Hoje, 1º de setembro, o Comitê Brasileiro Pierre de Coubertin dá prosseguimento à série semanal de textos inéditos de Pierre de Coubertin, traduzidos para o idioma português.
A seguir, o décimo primeiro texto, Le jacobinisme (O jacobinismo), de 4 de março de 1900.

O JACOBINISMO
Sempre me maravilho com a persistência das manifestações do vírus jacobino entre os meus compatriotas. Já se passou um século desde que nele se inocularam e, no entanto, ali está ele, sempre, à flor da pele, revelando-se à menor ocasião. Em períodos de paz externa e interna, como o que atravessamos, reveste ao menos uma forma mais suave e mais anódina; traduz-se, então, pela inquietação dolorosa que sente cada cidadão ao constatar ao seu redor um modo de pensar diferente do seu. “Aonde vamos!”, exclama o francês com ar desolado… “Corremos para o abismo!”.
E por que se corre para o abismo?
Ah, meu Deus, pelas razões mais variadas: porque as congregações enredam o país numa teia de maquinações tenebrosas — porque a maçonaria reduziu à escravidão todo o partido republicano — porque um socialista se tornou ministro — porque hastearam uma bandeira vermelha na via pública — porque um bispo se dirigiu com pouca educação ao presidente do conselho — porque um documento confidencial foi entregue por um funcionário infiel…
Tudo isso é jacobinismo, isto é, o estado de espírito daqueles homens sinceros em suas aspirações e em seus entusiasmos, mas radicalmente limitados e ignorantes, em cujas mãos a Revolução caiu e que, por infelicidade, a maculariam em poucos anos aos pés do trono napoleônico, onde ela se ajoelhou devotamente. Ora, retomai a história, a longa e gloriosa história da França, e vereis que o espírito jacobino não é, de modo algum, francês. É um produto heterogêneo que o drama revolucionário e a epopeia imperial cristalizaram, e do qual se faz, tanto em nossa educação pública quanto em nossa educação privada, um uso desolador. Criado numa atmosfera jacobina por mestres que veneram a lógica e adoram o absoluto, o pequeno francês logo se deforma a ponto de ver, mais tarde, abismos ao fim de todo caminho que não seja aquele de sua escolha.

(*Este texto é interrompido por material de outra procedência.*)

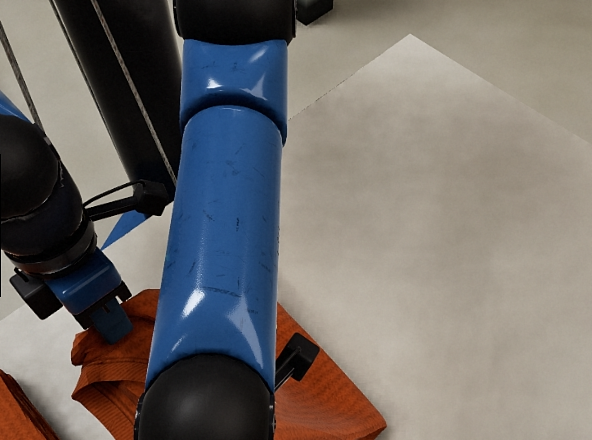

A lenda napoleônica, cujo culto, há oitenta anos, tanto nos custou materialmente, perdeu terreno; mas seria preciso agora que a lenda revolucionária, que paralisa todo progresso moral, também o perdesse. Seria preciso habituar-se a discutir com frieza a obra da Revolução, que conta erros colossais e absurdos sem nome. Seria preciso dissipar o mal-entendido que existe a esse respeito entre a França e as nações estrangeiras, e que as impede de se compreenderem e de se ajudarem.
[texto incerto — trecho irrecuperável devido a dano severo no documento original]
… Ao lado desses grandes movimentos, a [texto incerto] assemelha-se um pouco a um furacão que [texto incerto] muitas colheitas, quebrou muitos galhos de árvores e roubou muitas sementes.
Pierre de Coubertin, 4 de março de 1900.
Notas do historiador:
- Jacobinismo: corrente política nascida do Clube dos Jacobinos durante a Revolução Francesa (1789-1799), associada a um republicanismo radical, centralizador e doutrinário. Coubertin emprega o termo, ao longo do texto, num sentido ampliado, como sinônimo de um estado de espírito dogmático e intransigente que, a seu ver, persistiria na mentalidade política francesa muito além do episódio revolucionário propriamente dito.
- Congregações religiosas: ordens e institutos católicos, cuja atuação (sobretudo no ensino) era, na França de 1900, alvo de intensa controvérsia política, culminando na Lei de Associações de 1901, que restringiria seu funcionamento.
- Maçonaria: sociedade discreta de caráter filosófico e filantrópico, vista por setores católicos e conservadores franceses da época como uma influente rede de poder oculto, especialmente ligada aos governos republicanos e anticlericais da Terceira República.
- Presidente do Conselho (Président du Conseil): título do chefe de governo francês (equivalente a primeiro-ministro) sob a Terceira República.
- Lenda napoleônica: culto memorialístico e literário em torno da figura de Napoleão Bonaparte (1769-1821), que idealizava seu governo e seu legado militar; Coubertin a contrapõe aqui à “lenda revolucionária”, isto é, à idealização acrítica da Revolução Francesa.